NUP writes to UHRC over “abducted” supporters

The Secretary General of National Unity Platform (NUP) David Lewis Rubongoya has written to the Uganda Human Rights Commission (UHRC) regarding five of their “abducted” supporters.

These include; Khalid Sebi, Alex Kabugo Kasaija, Sebunya Yasin, Kagimu Fred and Mubiru Sadat Sadam. According to Rubongoya, these people were “violently” picked up from Nakaseke District by a drone and one from Salama Road in Kampala.

In the letter dated February 21 2023, Rubongoya noted that the state operatives have continued to abduct their supporters, hold them incommunicado and subject to torture and cruel treatment which is against the law.

“In accordance with Article 52 (1) of the 1995 Constitution, I hereby lodge another complaint regarding five more NUP supporters who have recently been abducted by armed security operatives moving in drones and are still missing,” he noted in a letter seen by the Nile Post.

He claimed that many of their supporters have returned with grave torture marks, while others have not been seen or heard from for months or years now.

“The list and details of the recent victims and circumstances of their abduction are attached herein.
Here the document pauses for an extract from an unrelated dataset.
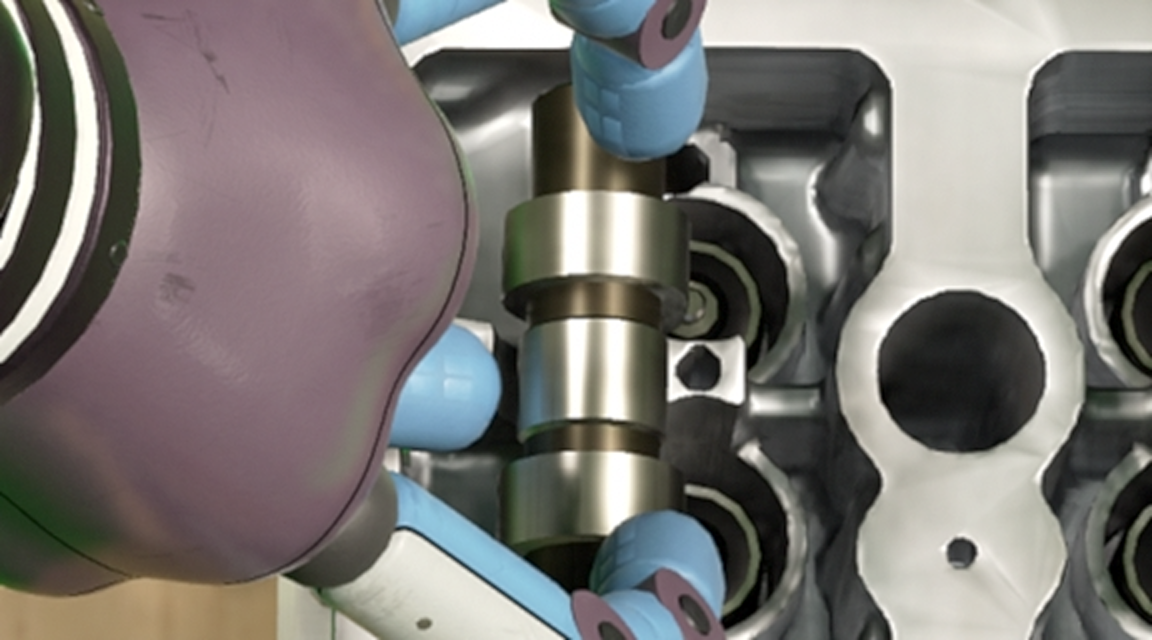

The family members of these victims, as well as our legal teams have tried to trace them without success,” read part of the letter.

He requested the commission to expeditiously investigate the whereabouts of these persons and ensure they reunite with their families as soon as possible.

“The commission should also exercise its mandate and put an end to this crisis of violent abductions and incommunicado detentions targeting our supporters,” he said, adding that family members have chilling tales of how much violence their loved ones were subjected to while being taken away.

“We usually report these matters so we are on record, because we believe there will be time for accountability for these crimes against humanity,” he said.

 For the past three years, NUP, which is the biggest political party in the country, has accused the government through security organs of abducting some of its supporters.

It claims that the government has continued to persecute opposition supporters with abduction as one of the methods used for persecution.

 At least 54 people, most of them believed to have been NUP supporters, were killed and others sustained serious injuries as security forces worked to end two days of protests that followed Kyagulanyi’s November 18, 2020, arrest in Luuka District.

Recently, the UHRC chairperson, Mariam Wangadya said the commission wrote to the NUP Secretary General, a copy of the letter they sent to the party president Robert Kyagulanyi alias Bobi Wine to provide details of the missing persons.

She however accused the party of being part of the growing trend by politicians to use non-existent abductions as a political mobilisation tool.